ZA ZRANIONYCH NOWENNA PRZEZ WSTAWIENNICTWO ŚW. AUGUSTYNA (NOWOŚĆ)
opracowana przez Osobę Skrzywdzoną wykorzystaniem seksualnym, ze wstępem o. Wiesława Dawidowskiego OSA
Format: 114x165 mm
Ilość stron: 32
Oprawa: szyta broszurowa
ISBN: 978-83-7919-259-5
ZRANIONY ŚWIĘTY
Pragniemy zaproponować ofiarom przemocy seksualnej postać św. Augustyna jako duchowego orędownika i przewodnika w leczeniu ran zadanych przez tych, którzy w perwersyjnych celach użyli swojego autorytetu wobec osób małoletnich, słabych i bezradnych. Modlitwa, jaką proponujemy, jest autorstwa osoby świeckiej, kobiety, która z różnych względów pragnie pozostać anonimowa. Mamy świadomość, że rany zadane w intymnej sferze osoby ludzkiej, zarówno fizycznej, jak i psychicznej, potrafią krwawić bez końca. Chcemy być dobrze zrozumiani: nie polecamy tej modlitwy zamiast konkretnej pomocy, ale jako propozycję do wykorzystania w osobistej drodze duchowej, w absolutnej wolności.
Ze wstępu
o. dr Wiesława Dawidowskiego OSA
OD AUTORKI
Jestem osobą, która w dzieciństwie została wykorzystana seksualnie przez swojego tatę. Niestety później natrafiłam na duchownego, który krzywdząc mnie, sprawił, że skutki uderzyły także w sferę mojej wiary w Boga.
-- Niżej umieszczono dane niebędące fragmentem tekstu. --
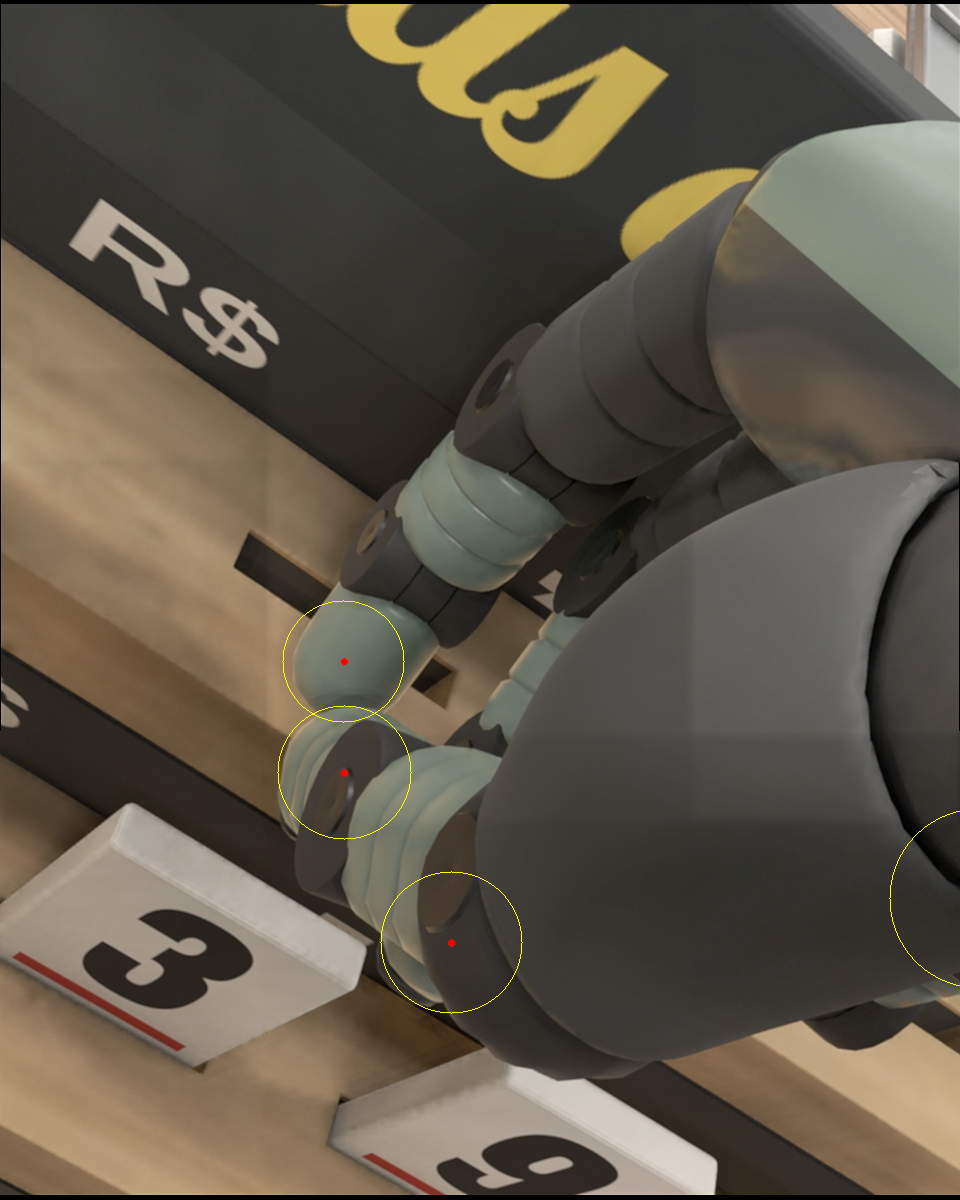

Być może niejedna osoba, która będzie się modlić tekstem tej nowenny, podda w wątpliwość to, że tekst nowenny napisała osoba pokrzywdzona przez dwóch mężczyzn. Mnie samą również zaskoczył pomysł napisania tej nowenny, zwłaszcza że dotyczy świętego mężczyzny, i do tego jeszcze duchownego.
Najpierw wytłumaczę się, dlaczego właśnie wybrałam tego świętego. Dlaczego mężczyznę?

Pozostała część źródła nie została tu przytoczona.